2024 Hopes and Fears
  • Insight
  • 16 minute read
  • June 24, 2024

Workers are ready for change. Are leaders ready to engage them?

Listen to industry-specific insights from our workforce experts

Change is everywhere—and employees are feeling it. PwC’s latest Global Workforce Hopes and Fears Survey, the fifth in a series dating back to 2019, finds that more than half of workers feel there’s too much change at work happening at once, and 44% don’t understand why things need to change at all. At the same time, workers also report increased workloads, uncertainty about job security and pervasive financial struggles.

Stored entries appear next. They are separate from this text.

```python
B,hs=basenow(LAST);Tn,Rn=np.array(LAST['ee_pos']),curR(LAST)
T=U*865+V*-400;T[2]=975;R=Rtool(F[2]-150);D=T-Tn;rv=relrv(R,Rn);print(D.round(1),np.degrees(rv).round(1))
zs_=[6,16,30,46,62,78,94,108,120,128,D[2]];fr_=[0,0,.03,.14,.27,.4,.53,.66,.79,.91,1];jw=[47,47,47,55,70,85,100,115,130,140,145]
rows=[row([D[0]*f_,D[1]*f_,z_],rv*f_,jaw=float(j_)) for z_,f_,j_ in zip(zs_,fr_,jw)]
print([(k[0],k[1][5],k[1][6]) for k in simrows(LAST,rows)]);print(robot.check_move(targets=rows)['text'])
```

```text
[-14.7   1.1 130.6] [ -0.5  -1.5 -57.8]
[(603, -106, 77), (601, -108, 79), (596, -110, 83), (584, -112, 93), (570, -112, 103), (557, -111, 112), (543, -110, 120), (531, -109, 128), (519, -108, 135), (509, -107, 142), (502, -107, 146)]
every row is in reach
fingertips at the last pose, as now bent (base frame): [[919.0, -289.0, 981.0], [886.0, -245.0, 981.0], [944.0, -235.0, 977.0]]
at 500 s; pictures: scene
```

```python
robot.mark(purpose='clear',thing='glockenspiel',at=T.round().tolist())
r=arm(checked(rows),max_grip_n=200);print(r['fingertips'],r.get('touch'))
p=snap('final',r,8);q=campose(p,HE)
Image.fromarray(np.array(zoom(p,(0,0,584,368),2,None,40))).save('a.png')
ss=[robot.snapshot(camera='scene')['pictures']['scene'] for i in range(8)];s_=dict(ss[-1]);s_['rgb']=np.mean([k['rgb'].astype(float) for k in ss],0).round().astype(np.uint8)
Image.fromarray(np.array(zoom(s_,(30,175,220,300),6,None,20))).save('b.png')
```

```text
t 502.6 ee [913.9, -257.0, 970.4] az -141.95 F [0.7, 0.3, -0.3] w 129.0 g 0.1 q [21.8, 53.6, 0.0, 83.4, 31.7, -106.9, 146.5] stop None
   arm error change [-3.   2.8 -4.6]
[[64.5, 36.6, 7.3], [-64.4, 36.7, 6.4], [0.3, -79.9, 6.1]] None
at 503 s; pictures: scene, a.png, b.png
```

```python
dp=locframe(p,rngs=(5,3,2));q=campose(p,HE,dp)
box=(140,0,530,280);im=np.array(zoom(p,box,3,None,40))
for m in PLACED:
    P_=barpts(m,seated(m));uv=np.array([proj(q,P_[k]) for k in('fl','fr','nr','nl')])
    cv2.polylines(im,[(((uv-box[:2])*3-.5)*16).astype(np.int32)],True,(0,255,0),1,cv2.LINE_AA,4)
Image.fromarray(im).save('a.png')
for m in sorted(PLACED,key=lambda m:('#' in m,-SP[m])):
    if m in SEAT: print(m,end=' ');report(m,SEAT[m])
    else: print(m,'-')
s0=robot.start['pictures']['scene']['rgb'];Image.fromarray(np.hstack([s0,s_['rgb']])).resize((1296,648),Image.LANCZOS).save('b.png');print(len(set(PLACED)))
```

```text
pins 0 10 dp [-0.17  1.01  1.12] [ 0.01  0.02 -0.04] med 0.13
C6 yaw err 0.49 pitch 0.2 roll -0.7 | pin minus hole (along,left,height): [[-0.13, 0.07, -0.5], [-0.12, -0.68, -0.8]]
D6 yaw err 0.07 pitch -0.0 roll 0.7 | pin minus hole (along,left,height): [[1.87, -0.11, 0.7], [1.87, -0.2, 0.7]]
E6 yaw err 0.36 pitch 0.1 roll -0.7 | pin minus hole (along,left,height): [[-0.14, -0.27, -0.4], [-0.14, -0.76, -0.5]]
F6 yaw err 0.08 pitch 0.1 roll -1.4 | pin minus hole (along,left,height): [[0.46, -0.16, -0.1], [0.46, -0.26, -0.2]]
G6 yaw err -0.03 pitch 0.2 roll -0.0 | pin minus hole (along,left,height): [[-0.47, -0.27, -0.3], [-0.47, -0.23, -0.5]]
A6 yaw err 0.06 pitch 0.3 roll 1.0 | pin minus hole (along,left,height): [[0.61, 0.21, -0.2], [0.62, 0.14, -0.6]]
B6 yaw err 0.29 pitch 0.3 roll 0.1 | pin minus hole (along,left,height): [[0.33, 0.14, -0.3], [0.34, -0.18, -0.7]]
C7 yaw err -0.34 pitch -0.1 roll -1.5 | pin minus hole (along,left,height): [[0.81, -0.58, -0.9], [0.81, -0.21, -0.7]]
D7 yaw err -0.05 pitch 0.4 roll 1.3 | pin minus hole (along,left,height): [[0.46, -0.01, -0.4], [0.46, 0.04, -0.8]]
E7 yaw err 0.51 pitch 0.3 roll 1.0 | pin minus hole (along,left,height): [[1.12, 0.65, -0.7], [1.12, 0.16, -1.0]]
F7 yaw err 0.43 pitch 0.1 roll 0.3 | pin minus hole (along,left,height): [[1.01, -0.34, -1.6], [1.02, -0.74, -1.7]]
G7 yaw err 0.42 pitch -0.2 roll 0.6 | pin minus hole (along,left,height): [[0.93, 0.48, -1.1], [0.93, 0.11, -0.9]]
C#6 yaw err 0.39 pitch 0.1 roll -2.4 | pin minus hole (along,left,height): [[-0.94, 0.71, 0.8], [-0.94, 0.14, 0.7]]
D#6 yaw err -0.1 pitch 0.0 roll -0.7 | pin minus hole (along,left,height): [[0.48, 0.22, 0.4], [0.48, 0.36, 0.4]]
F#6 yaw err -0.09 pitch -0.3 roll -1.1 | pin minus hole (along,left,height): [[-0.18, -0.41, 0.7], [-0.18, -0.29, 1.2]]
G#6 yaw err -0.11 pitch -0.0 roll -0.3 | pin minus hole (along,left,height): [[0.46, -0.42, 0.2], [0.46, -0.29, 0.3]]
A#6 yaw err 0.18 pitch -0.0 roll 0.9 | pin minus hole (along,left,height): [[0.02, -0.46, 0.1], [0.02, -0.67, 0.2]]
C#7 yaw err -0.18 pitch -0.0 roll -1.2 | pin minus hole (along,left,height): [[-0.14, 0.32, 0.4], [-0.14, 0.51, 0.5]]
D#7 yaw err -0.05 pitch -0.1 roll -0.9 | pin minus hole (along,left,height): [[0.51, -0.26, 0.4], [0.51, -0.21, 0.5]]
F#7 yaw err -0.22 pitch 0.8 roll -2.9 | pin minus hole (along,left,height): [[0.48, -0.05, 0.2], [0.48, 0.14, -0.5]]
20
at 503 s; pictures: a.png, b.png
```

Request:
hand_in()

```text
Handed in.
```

Before you assume the picture is bleak, however, know that there are also strong signs of optimism and engagement. Most employees say they’re ready to adapt to new ways of working. Many are eager to upskill, and they see potential in using generative AI (GenAI) to increase their efficiency. More than half agree that recent changes they’ve experienced make them feel optimistic about their company’s future.

These mixed signals, based on a survey of more than 56,000 workers in 50 countries and regions, suggest a global workforce caught between today and tomorrow. Workers are open to the future, but present-day pressures may be clouding their vision of what the future could look like and how they can contribute. Although there are compelling business reasons for change—CEOs are urgently trying to evolve their companies to remain economically viable over the long term—leaders must double down on making the case for change to their most important stakeholders: their workforce. Unless employees understand and help drive change, transformation plans are unlikely to succeed.


This year’s survey explores employee perceptions and attitudes relevant to six critical actions C-suite leaders must take to build a change-ready workforce across key transformation themes: leading through transformation, unleashing the power of GenAI, and fuelling performance through upskilling and the employee experience.

Leading through transformation

Many employees appear to be embracing change in the workplace (see chart above). A number of changes they’ve experienced in the past year have them feeling distinctly optimistic: for example, three out of five employees agree that recent changes make them excited about the future of their company.

But even positive change can still be stressful, especially when the rate of transformation is intense. Nearly two-thirds of employees say they’ve experienced more change at work in the last year than in the 12 months prior, and one-third of workers say they’ve experienced four or more significant changes at work in the last year, including to their team structures and daily job responsibilities.

Leaders must support their workforce in new ways even as they accelerate change as the business evolves. Two key leadership actions can help achieve this balance.

1. Lead in new ways to build resilience among a stressed-out workforce

Red flag alert: the risk of change fatigue and overwhelm in your workforce is high right now. Nearly half of respondents say their workload has increased significantly in the last 12 months and that they’ve had to learn new technologies to do their job, among other shifts in their roles and responsibilities (see chart below).


In addition, they’re experiencing stress from other work-related sources. Although respondents report somewhat higher levels of financial security than they did last year, the majority are still financially stressed (see chart below). And although 60% of workers feel extremely or very confident in their job security overall, a significant number say recent changes at work have them concerned about their job security. Taken together, it’s likely many workers may not be able to give their best at work owing to increased stress and anxiety, fear of taking risks or decreased morale.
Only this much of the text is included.